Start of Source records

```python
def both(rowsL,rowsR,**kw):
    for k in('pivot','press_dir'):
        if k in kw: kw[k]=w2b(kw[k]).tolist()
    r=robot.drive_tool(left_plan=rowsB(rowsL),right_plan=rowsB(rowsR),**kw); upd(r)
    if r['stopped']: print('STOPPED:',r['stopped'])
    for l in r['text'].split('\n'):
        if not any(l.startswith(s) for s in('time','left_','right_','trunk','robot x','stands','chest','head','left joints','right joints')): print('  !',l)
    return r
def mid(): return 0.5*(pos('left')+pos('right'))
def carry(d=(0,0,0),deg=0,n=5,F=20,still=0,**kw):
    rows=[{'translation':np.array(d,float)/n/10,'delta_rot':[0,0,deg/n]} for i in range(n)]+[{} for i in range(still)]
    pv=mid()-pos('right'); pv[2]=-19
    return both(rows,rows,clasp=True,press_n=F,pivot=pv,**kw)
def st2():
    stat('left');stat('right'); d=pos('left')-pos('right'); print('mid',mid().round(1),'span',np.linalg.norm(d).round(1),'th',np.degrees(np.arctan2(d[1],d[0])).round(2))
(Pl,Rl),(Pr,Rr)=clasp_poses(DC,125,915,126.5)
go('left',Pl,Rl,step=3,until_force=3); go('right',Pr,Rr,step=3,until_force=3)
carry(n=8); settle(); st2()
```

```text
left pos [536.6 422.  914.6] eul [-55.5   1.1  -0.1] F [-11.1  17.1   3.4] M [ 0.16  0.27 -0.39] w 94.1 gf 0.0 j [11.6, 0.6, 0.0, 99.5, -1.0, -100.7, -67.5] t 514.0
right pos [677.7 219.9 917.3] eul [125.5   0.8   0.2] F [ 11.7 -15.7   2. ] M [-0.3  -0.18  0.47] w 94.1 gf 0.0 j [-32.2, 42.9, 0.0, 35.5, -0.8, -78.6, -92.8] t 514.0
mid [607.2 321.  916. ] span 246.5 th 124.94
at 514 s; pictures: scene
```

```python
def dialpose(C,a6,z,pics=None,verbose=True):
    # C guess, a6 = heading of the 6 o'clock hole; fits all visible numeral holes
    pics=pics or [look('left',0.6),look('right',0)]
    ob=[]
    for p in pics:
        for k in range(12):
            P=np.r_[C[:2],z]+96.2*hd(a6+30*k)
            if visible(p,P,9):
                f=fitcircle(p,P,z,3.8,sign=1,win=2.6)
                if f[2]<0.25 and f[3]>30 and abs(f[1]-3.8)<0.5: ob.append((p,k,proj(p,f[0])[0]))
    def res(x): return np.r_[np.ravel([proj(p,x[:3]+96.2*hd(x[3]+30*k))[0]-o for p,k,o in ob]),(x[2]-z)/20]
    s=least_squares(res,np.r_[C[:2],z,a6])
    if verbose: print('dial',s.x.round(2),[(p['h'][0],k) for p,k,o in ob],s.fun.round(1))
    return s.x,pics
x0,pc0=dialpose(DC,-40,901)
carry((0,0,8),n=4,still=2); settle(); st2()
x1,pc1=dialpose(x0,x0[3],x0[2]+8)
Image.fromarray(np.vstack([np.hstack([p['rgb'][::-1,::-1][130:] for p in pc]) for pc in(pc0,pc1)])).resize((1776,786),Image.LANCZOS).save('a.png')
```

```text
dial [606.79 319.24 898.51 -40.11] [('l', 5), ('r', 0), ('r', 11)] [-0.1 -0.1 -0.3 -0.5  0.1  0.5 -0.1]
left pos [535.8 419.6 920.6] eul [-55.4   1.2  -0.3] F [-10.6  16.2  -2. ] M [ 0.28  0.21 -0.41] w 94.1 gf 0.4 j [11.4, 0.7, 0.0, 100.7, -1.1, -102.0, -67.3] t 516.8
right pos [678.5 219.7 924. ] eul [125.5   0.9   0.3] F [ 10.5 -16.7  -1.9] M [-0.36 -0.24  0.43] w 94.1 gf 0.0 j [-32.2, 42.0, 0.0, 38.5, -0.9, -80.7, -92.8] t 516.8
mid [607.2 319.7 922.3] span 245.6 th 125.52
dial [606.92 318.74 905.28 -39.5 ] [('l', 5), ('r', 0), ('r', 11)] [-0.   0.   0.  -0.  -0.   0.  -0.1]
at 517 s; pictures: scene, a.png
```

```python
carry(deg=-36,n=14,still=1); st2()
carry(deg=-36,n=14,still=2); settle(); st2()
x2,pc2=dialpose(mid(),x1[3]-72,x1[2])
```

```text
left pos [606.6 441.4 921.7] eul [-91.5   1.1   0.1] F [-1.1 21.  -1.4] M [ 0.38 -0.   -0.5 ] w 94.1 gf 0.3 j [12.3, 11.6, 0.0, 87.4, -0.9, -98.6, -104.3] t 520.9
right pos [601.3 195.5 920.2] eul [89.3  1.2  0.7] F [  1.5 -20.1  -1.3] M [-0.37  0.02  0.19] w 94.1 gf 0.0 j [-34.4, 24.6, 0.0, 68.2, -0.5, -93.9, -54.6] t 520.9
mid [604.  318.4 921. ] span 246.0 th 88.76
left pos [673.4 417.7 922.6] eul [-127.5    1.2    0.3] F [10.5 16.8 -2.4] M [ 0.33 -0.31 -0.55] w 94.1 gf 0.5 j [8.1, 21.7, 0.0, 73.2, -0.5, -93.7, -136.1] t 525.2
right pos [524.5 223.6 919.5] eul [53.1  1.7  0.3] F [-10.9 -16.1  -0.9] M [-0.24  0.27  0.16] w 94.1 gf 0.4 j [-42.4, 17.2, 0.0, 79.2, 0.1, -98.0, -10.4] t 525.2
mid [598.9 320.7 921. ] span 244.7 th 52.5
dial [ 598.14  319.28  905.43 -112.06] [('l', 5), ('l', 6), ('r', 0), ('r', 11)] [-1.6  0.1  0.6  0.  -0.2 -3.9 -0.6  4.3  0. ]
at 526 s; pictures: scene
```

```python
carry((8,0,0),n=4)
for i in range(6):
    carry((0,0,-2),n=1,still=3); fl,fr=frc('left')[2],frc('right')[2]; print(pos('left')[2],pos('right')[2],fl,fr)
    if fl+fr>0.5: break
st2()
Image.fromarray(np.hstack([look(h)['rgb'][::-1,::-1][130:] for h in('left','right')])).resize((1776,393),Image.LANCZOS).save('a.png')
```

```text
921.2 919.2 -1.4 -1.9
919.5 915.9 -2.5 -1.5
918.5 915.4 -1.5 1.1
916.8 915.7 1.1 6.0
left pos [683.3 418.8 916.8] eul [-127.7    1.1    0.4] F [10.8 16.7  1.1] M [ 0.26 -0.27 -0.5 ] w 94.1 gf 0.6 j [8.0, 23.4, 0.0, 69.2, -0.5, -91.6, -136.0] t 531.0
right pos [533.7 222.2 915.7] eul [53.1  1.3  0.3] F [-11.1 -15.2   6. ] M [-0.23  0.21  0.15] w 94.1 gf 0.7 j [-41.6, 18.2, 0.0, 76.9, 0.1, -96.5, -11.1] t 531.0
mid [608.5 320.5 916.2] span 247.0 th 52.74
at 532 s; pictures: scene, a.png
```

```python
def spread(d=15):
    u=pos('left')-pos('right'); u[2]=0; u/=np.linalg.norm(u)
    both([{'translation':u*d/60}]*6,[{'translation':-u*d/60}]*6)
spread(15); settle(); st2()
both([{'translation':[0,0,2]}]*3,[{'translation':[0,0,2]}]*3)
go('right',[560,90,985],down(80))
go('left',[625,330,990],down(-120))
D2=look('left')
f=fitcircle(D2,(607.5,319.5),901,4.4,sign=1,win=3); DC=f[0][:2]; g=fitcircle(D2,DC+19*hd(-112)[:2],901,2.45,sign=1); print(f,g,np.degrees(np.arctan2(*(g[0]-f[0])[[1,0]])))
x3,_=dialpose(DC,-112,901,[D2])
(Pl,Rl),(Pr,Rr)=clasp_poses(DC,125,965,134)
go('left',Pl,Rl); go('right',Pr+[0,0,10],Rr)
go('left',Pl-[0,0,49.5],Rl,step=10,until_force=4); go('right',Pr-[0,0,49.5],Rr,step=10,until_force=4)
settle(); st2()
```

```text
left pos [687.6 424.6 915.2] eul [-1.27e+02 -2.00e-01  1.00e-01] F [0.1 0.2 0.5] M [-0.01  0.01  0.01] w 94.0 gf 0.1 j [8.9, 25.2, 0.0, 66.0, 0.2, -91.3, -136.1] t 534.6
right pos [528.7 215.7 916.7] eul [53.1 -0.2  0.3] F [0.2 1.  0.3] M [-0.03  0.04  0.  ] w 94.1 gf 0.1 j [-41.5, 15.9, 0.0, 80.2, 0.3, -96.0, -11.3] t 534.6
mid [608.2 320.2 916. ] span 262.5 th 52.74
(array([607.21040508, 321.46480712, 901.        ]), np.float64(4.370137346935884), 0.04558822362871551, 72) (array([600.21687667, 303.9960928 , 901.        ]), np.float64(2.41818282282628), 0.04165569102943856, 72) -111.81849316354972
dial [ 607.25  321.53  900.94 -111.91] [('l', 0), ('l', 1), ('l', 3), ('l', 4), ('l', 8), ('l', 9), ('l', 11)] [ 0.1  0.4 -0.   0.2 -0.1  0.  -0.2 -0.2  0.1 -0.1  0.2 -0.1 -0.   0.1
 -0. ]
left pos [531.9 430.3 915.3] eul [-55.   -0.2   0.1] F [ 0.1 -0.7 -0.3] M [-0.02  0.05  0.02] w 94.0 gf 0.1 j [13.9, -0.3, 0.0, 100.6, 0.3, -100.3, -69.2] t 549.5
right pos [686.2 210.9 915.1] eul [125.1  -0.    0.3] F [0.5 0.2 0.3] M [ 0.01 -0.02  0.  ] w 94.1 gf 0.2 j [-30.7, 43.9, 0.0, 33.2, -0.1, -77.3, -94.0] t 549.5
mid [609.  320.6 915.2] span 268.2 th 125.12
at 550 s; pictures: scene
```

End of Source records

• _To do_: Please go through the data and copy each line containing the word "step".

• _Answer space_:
go('left',Pl,Rl,step=3,until_force=3); go('right',Pr,Rr,step=3,until_force=3)
go('left',Pl-[0,0,49.5],Rl,step=10,until_force=4); go('right',Pr-[0,0,49.5],Rr,step=10,until_force=4)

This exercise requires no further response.